Голова была чёрная и крутоверхая; едва покачиваясь среди полного затишья, она казалась головой Сфинкса в пустыне. «Говори же, о громадная и почтенная голова, — тихо произнёс Ахав, — ты, что кажешься косматой, хоть и без бороды, потому что ты увешана водорослями; говори, огромная голова, и поведай нам сокрытую в тебе тайну. Ты ныряла глубже всех ныряльщиков. Эта голова, на которую светит сейчас солнце с неба, двигалась среди глубинных устоев мира. Там, где, канув, гниют в безвестности имена и флотилии, где похоронены несбывшиеся надежды и заржавленные якоря; в смертоносном трюме фрегата „Земля“, где лежат балластом кости миллионов утопленников, там, в этой зловещей водной стране, твой родной дом. Ты плавала там, где не побывал ни один ныряльщик, ни подводный колокол; ты забывалась сном подле моряков, чьи потерявшие сон матери ценою жизни своей купили бы у тебя это право. Ты видела, как любовники, не разжимая объятий, бросались в море с горящего корабля и, уста к устам, сердце к сердцу, скрывались в бушующей пучине, верные друг другу, когда само небо изменило им. Ты видела, как полетел за борт труп капитана, зарубленного в полночь пиратами; много часов подряд погружался он в ненасытную бездну, которая ещё чернее полночи; а убийцы его, невредимые, уплывали всё дальше и дальше — и быстрые белые молнии пробегали по кораблю, который должен был доставить верного супруга в нетерпеливые, нежные объятия. О голова! ты повидала довольно, чтобы раздробить планеты и Авраама сделать безбожником, но ни словом не хочешь обмолвиться ты!»
— Парус на горизонте! — раздался с грот-мачты ликующий возглас.
— Вот как? Что ж, это приятная новость, — воскликнул Ахав, внезапно выпрямившись, и грозовые тучи схлынули с его чела. — Право же, этот живой голос среди мёртвого штиля мог бы обратить к добру того, кто ещё не погиб душою… Где?
— Три румба справа по борту, сэр.

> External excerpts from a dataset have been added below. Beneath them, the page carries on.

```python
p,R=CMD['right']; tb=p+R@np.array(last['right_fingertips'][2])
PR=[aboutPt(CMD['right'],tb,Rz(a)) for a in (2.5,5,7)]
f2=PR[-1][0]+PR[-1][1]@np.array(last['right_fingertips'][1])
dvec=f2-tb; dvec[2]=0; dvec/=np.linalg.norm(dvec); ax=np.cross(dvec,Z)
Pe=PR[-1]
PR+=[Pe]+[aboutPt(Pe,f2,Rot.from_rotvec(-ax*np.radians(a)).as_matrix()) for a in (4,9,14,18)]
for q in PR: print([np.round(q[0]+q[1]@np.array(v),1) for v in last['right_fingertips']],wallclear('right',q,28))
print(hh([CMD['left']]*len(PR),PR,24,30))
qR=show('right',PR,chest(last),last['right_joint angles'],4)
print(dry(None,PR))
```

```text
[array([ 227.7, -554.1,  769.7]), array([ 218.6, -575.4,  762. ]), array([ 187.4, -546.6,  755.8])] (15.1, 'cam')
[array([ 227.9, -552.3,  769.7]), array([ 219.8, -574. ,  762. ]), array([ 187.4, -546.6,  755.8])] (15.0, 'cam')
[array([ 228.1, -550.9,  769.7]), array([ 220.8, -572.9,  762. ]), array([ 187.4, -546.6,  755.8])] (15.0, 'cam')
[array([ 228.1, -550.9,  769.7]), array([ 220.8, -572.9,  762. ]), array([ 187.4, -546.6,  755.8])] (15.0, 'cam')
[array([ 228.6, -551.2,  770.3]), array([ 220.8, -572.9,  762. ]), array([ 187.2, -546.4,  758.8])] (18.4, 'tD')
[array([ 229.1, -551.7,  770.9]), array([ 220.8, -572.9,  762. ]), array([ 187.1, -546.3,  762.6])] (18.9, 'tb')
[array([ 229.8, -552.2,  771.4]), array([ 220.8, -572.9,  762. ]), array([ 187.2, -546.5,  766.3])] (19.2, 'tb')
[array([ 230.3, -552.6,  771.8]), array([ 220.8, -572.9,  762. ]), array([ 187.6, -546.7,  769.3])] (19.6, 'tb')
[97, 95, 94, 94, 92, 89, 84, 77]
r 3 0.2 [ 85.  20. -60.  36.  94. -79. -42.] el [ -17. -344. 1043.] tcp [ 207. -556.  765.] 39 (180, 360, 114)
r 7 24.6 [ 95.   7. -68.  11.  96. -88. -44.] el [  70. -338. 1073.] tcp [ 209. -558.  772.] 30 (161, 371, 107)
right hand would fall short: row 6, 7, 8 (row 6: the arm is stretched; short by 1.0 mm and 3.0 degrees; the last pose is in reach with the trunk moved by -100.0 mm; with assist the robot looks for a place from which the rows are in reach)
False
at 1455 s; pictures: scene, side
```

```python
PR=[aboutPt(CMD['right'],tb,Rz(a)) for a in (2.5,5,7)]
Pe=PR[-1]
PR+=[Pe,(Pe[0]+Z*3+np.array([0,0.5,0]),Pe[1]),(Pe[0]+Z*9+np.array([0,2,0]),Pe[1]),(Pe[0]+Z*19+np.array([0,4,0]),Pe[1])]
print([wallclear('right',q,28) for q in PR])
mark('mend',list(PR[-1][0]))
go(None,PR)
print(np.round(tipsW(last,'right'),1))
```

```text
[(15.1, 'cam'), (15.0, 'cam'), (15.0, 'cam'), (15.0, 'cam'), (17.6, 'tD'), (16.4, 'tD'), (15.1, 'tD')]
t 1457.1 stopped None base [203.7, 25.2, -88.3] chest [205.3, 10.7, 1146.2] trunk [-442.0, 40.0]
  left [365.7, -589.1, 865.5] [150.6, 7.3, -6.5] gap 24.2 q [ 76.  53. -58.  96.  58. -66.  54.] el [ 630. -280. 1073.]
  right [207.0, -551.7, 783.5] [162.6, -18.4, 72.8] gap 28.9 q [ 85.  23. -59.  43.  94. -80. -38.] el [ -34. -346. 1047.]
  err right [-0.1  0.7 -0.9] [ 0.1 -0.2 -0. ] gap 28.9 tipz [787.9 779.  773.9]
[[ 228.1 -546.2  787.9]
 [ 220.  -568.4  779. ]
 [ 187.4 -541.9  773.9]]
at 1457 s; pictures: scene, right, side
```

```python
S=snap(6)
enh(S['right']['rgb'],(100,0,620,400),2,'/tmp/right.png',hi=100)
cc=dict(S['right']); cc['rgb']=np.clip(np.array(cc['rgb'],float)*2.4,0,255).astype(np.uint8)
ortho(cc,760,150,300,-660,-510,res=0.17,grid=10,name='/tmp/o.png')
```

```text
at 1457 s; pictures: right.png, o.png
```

Идёт на нас на своём ветре!
— Ещё того лучше, друг. Что, если это сам апостол Павел идёт сюда, чтобы принести с собой ветер в моё безветрие! О природа, о душа человеческая! сколь несказанно многое связывает вас; каждый мельчайший атом природной материи имеет свой двойник в душе.
Примечания
- ↑ Юдифь — героиня неканонической библейской Книги Юдифи, согласно которой она отрубила голову ассирийскому полководцу Олоферну и тем спасла иудейский народ.